The Honda UNI-CUB is a concept 2-axis self-balancing personal transporter for use in barrier-free indoor environments, and shown at the Osaka Motor Show 2013.

==History==
As a successor to the 2009 Honda U3-X, it was demonstrated at the Osaka Motor Show 2013. A launch date has not yet been announced.

==Design and operation==
Controlled by weight-shifting, similar manner as that of the Segway PT, the unit is fully self-balancing and can move in any direction, including sideways.
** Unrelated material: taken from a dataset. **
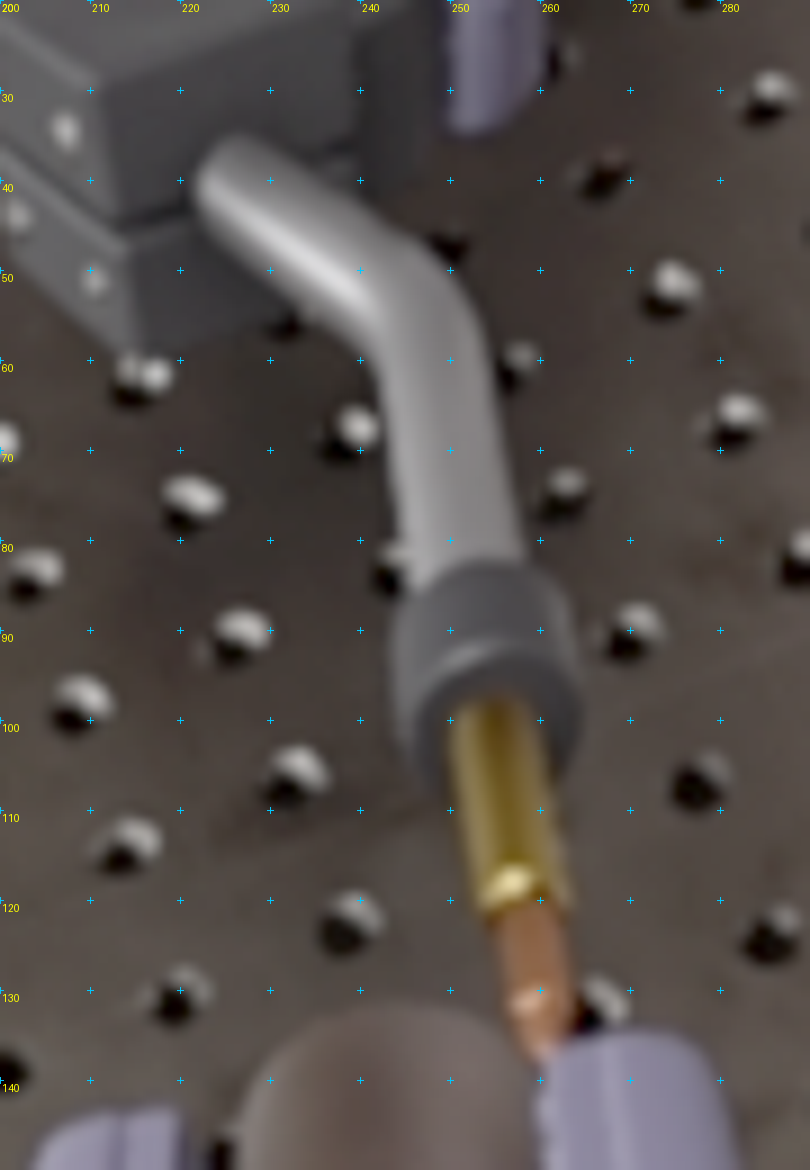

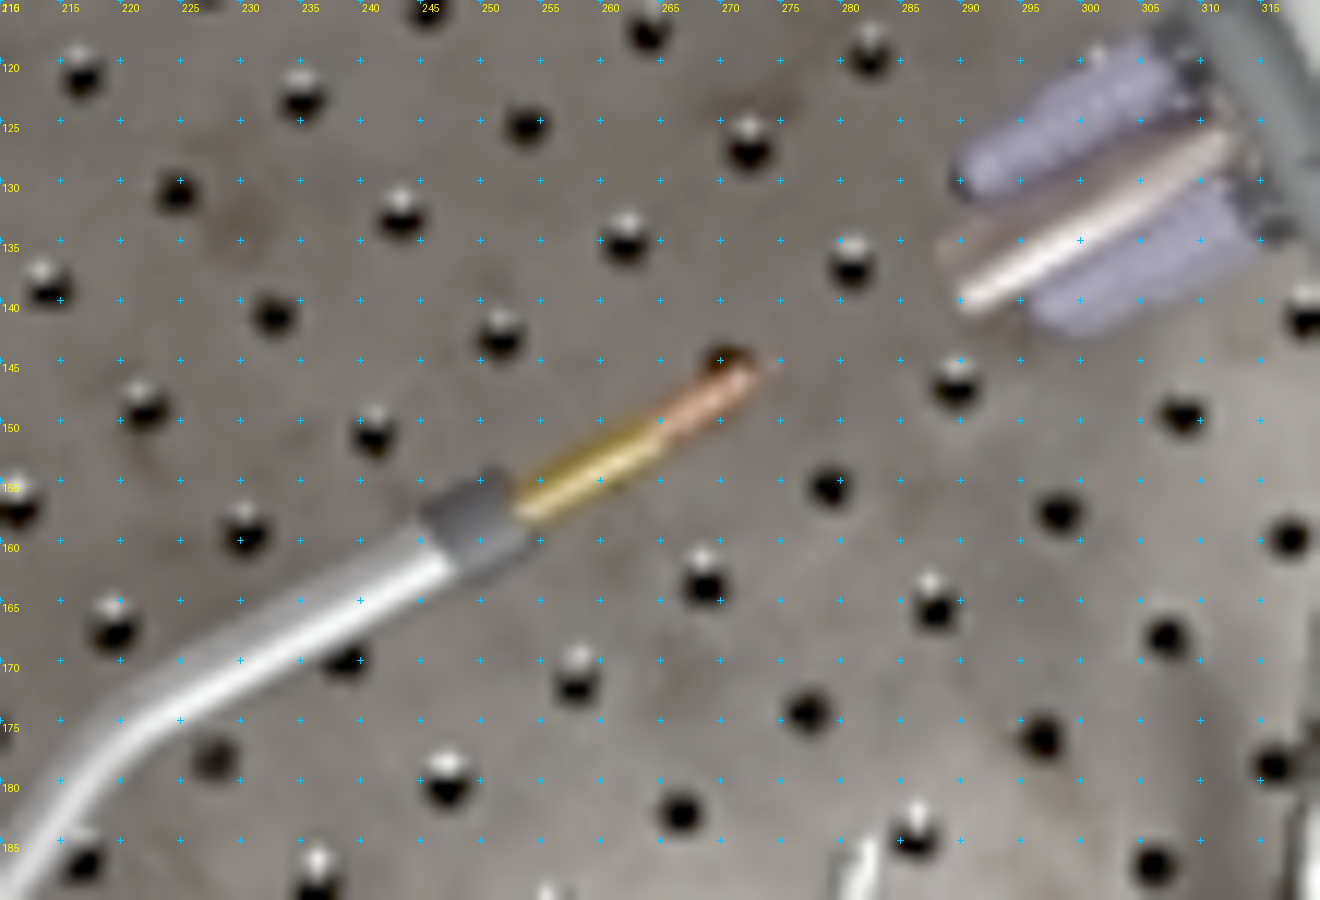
There are two wheels, the larger driving wheel for travelling in a forward direction, and a trailing steering wheel at 90 degrees to this one. Both the drive wheel and the steering wheel however are constructed of multiple smaller 'planet' wheels that allow the wheel to be moved laterally. When moving forward the main wheel will be powered and the smaller planet wheels on the steering wheel will rotate to avoid the steering wheel dragging. To turn the steering wheel is rotated. To balance from side to side, or to self-balance laterally, the planet wheels on the drive wheel will be powered appropriately.

Measuring 510 x 315 x 620 mm and weighing 25 kg, the UNI-CUB is powered by a lithium-ion battery and has a 6 km/h top speed and 6 km range. The seat height is 620 mm, while footrests are designed to double as support stands.